I have to do this again? Fuck. Dean is not going to know a night of peace, he’ll be sleeping with spiders for the next MONTH.
I nodded vaguely in his direction and dragged myself down the jetty back to my veranda.
“Good morning. How was your first day fishing?” a friendly female voice called.
Sitting on her veranda, her hair a glowing gold in the watery early morning sunlight, was Vanessa. She sipped from a steaming cup in her hand, her knees bent up and to one side. In her shorts and singlet, she looked like she was posing for a photo shoot on beach house holidays. Fishing might be worth it if I get greeted by a sight like this at the end of every trip.
Shit, I wanted to tell her, but I couldn’t bring myself to say it aloud. I struggled to find a way to make it sound like I wasn’t the most useless deckie ever.
“Did Skipper tell you that you’d be more useful as cray bait than as a deckie?” She looked like she was trying not to laugh.
I shook my head, annoyed, and found my voice. “No. We had a good catch today. He told me I wasn’t bad and I was better than the last bloke.”
“From him, that’s high praise, then. But you still had a run in with a few crays.” She laughed. “You’ve got rotten cray guts all over your shirt, I can smell it from here. Ugh, don’t get any closer until you’ve had a shower.”
I stumbled up the steps to my veranda, eager for a hot shower.
I shut the door behind me and staggered toward the tiny bathroom. I dropped my daks on the concrete of the bunkroom floor and grabbed a threadbare towel from the hook on the wall.
I hung the towel over the bathroom door and squeezed inside. I turned the water on in the shower and waited for it to heat up.
I heard voices outside, close enough to make out every word.
“So, how bad is your new deckie, Skipper?” Vanessa asked sympathetically.
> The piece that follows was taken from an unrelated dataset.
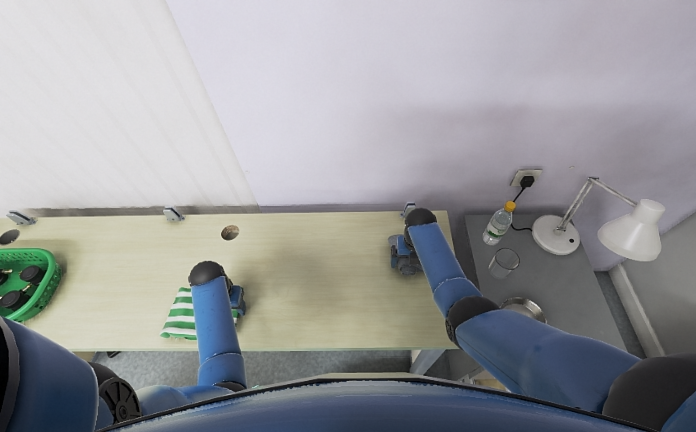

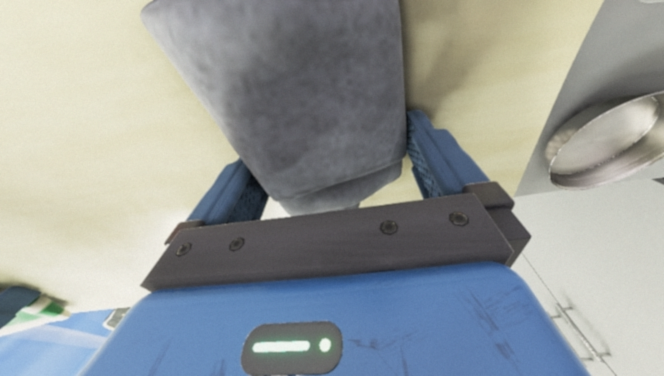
The bathroom window must be right next to her veranda, I thought.
“He’s not as bad as the last bloke. He didn’t drop any of our catch over the side, he didn’t fall in and he didn’t fall asleep. He might end up being a good deckie, if he doesn’t do anything stupid so he ends up in hospital.”
The shower’s taking forever to warm up, I thought impatiently.
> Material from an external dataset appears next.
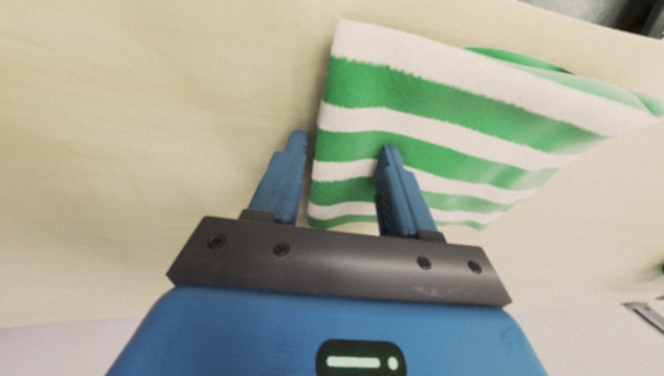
Vanessa sounded serious. “Did you give him the safety talk, like I told you?”
Vanessa’s the local safety rep? Shit, I better wear my steel-capped boots tomorrow, so she notices I work safe.
“Yeah, I did. I can’t afford to lose another deckie this season. I’m behind already.” Skipper sounded grumpy. His tone changed. “So what did you think of him?”
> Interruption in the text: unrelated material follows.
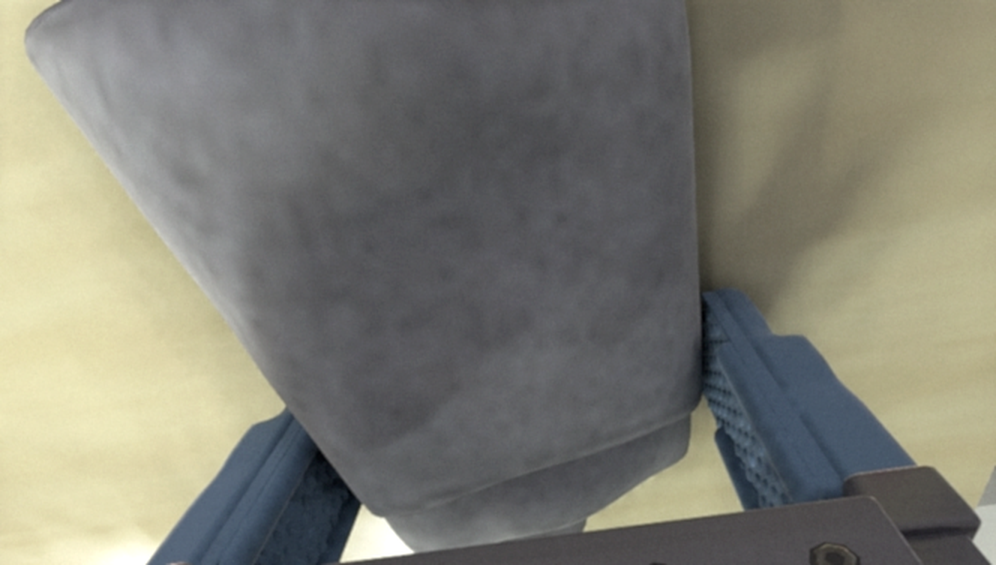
“Well, if he’s as quick to learn as you say, he might last out the season. He doesn’t seem as stupid as the last one. Maybe…” Vanessa tailed off, without finishing her sentence.
Skipper cleared his throat. “He still has a fair bit to learn, though. He’s good for target practice when he gets confused.”
Vanessa laughed. “Did you have to throw the rotten crays at him?”
I heard Skipper laugh. “The first one was an accident, he got in the way. The second one...well, he was already wearing one and he looked like he might fall asleep. I figured the smell might wake him up a bit.”
“You know, you’ll need to replace those gas bottles. He’ll need hot water to wash the smell off. A cold shower won’t cut it.” Vanessa had stopped laughing.
“Yeah, I got some coming over on the carrier boat tomorrow,” Skipper said. “A couple of days of cold showers won’t hurt him.”
No hot water? Shit! I stepped into the water. Oh, it’s fucking cold, too! Give me a river with crocs in it. At least those rivers were warm.